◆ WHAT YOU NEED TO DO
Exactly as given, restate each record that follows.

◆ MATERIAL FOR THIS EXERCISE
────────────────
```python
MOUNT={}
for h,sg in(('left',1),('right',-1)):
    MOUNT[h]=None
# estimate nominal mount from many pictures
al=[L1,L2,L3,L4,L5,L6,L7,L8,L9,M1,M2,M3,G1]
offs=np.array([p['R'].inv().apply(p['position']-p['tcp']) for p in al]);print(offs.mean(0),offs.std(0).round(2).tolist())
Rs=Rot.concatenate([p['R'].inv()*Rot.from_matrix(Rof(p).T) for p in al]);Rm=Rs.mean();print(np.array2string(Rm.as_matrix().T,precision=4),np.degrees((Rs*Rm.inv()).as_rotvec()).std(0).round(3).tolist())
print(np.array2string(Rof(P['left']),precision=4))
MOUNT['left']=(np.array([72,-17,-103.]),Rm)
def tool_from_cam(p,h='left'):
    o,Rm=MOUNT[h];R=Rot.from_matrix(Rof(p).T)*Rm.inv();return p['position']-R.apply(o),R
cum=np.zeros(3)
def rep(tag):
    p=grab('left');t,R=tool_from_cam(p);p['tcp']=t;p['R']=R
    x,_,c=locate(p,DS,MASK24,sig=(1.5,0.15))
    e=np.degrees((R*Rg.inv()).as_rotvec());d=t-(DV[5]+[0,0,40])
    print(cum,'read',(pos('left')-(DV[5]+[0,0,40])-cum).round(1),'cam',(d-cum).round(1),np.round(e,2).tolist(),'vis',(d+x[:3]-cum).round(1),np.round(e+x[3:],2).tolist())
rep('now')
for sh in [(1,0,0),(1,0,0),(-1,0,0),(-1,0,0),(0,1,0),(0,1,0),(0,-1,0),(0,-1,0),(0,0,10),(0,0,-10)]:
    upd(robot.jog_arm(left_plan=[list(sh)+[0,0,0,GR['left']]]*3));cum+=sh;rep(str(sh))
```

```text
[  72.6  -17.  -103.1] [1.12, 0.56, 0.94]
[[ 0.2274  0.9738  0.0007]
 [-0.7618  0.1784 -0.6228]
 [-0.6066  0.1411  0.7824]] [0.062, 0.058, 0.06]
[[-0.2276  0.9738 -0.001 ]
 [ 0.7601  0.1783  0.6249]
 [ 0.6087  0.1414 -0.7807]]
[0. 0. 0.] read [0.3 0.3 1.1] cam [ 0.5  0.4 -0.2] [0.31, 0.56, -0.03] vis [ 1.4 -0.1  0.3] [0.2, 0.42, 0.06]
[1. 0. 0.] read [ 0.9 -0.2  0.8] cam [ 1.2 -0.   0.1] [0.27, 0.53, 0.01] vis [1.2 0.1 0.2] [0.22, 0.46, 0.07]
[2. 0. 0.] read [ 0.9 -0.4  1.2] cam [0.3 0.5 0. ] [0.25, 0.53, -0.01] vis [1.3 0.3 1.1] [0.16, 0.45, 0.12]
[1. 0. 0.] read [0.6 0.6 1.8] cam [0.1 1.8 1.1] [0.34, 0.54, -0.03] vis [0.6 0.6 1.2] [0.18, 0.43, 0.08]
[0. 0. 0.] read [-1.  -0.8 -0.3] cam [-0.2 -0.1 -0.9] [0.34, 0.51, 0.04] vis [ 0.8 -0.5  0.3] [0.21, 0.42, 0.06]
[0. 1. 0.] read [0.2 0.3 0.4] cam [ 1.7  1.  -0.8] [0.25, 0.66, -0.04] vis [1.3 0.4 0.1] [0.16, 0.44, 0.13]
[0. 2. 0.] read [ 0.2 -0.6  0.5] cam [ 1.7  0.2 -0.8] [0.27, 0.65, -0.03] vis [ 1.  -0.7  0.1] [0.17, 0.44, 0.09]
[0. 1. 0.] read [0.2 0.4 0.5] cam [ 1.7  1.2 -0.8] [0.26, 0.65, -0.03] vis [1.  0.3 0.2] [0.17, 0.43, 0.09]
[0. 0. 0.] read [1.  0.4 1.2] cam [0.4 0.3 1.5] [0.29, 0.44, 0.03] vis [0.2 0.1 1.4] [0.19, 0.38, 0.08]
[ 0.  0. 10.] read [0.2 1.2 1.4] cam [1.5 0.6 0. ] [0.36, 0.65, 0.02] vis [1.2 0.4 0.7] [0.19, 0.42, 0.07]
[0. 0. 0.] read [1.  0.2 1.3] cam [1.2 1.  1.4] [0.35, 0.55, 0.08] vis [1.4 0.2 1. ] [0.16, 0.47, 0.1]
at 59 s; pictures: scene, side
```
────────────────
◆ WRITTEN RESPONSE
```python
MOUNT={}
for h,sg in(('left',1),('right',-1)):
    MOUNT[h]=None
# estimate nominal mount from many pictures
al=[L1,L2,L3,L4,L5,L6,L7,L8,L9,M1,M2,M3,G1]
offs=np.array([p['R'].inv().apply(p['position']-p['tcp']) for p in al]);print(offs.mean(0),offs.std(0).round(2).tolist())
Rs=Rot.concatenate([p['R'].inv()*Rot.from_matrix(Rof(p).T) for p in al]);Rm=Rs.mean();print(np.array2string(Rm.as_matrix().T,precision=4),np.degrees((Rs*Rm.inv()).as_rotvec()).std(0).round(3).tolist())
print(np.array2string(Rof(P['left']),precision=4))
MOUNT['left']=(np.array([72,-17,-103.]),Rm)
def tool_from_cam(p,h='left'):
    o,Rm=MOUNT[h];R=Rot.from_matrix(Rof(p).T)*Rm.inv();return p['position']-R.apply(o),R
cum=np.zeros(3)
def rep(tag):
    p=grab('left');t,R=tool_from_cam(p);p['tcp']=t;p['R']=R
    x,_,c=locate(p,DS,MASK24,sig=(1.5,0.15))
    e=np.degrees((R*Rg.inv()).as_rotvec());d=t-(DV[5]+[0,0,40])
    print(cum,'read',(pos('left')-(DV[5]+[0,0,40])-cum).round(1),'cam',(d-cum).round(1),np.round(e,2).tolist(),'vis',(d+x[:3]-cum).round(1),np.round(e+x[3:],2).tolist())
rep('now')
for sh in [(1,0,0),(1,0,0),(-1,0,0),(-1,0,0),(0,1,0),(0,1,0),(0,-1,0),(0,-1,0),(0,0,10),(0,0,-10)]:
    upd(robot.jog_arm(left_plan=[list(sh)+[0,0,0,GR['left']]]*3));cum+=sh;rep(str(sh))
```

```text
[  72.6  -17.  -103.1] [1.12, 0.56, 0.94]
[[ 0.2274  0.9738  0.0007]
 [-0.7618  0.1784 -0.6228]
 [-0.6066  0.1411  0.7824]] [0.062, 0.058, 0.06]
[[-0.2276  0.9738 -0.001 ]
 [ 0.7601  0.1783  0.6249]
 [ 0.6087  0.1414 -0.7807]]
[0. 0. 0.] read [0.3 0.3 1.1] cam [ 0.5  0.4 -0.2] [0.31, 0.56, -0.03] vis [ 1.4 -0.1  0.3] [0.2, 0.42, 0.06]
[1. 0. 0.] read [ 0.9 -0.2  0.8] cam [ 1.2 -0.   0.1] [0.27, 0.53, 0.01] vis [1.2 0.1 0.2] [0.22, 0.46, 0.07]
[2. 0. 0.] read [ 0.9 -0.4  1.2] cam [0.3 0.5 0. ] [0.25, 0.53, -0.01] vis [1.3 0.3 1.1] [0.16, 0.45, 0.12]
[1. 0. 0.] read [0.6 0.6 1.8] cam [0.1 1.8 1.1] [0.34, 0.54, -0.03] vis [0.6 0.6 1.2] [0.18, 0.43, 0.08]
[0. 0. 0.] read [-1.  -0.8 -0.3] cam [-0.2 -0.1 -0.9] [0.34, 0.51, 0.04] vis [ 0.8 -0.5  0.3] [0.21, 0.42, 0.06]
[0. 1. 0.] read [0.2 0.3 0.4] cam [ 1.7  1.  -0.8] [0.25, 0.66, -0.04] vis [1.3 0.4 0.1] [0.16, 0.44, 0.13]
[0. 2. 0.] read [ 0.2 -0.6  0.5] cam [ 1.7  0.2 -0.8] [0.27, 0.65, -0.03] vis [ 1.  -0.7  0.1] [0.17, 0.44, 0.09]
[0. 1. 0.] read [0.2 0.4 0.5] cam [ 1.7  1.2 -0.8] [0.26, 0.65, -0.03] vis [1.  0.3 0.2] [0.17, 0.43, 0.09]
[0. 0. 0.] read [1.  0.4 1.2] cam [0.4 0.3 1.5] [0.29, 0.44, 0.03] vis [0.2 0.1 1.4] [0.19, 0.38, 0.08]
[ 0.  0. 10.] read [0.2 1.2 1.4] cam [1.5 0.6 0. ] [0.36, 0.65, 0.02] vis [1.2 0.4 0.7] [0.19, 0.42, 0.07]
[0. 0. 0.] read [1.  0.2 1.3] cam [1.2 1.  1.4] [0.35, 0.55, 0.08] vis [1.4 0.2 1. ] [0.16, 0.47, 0.1]
at 59 s; pictures: scene, side
```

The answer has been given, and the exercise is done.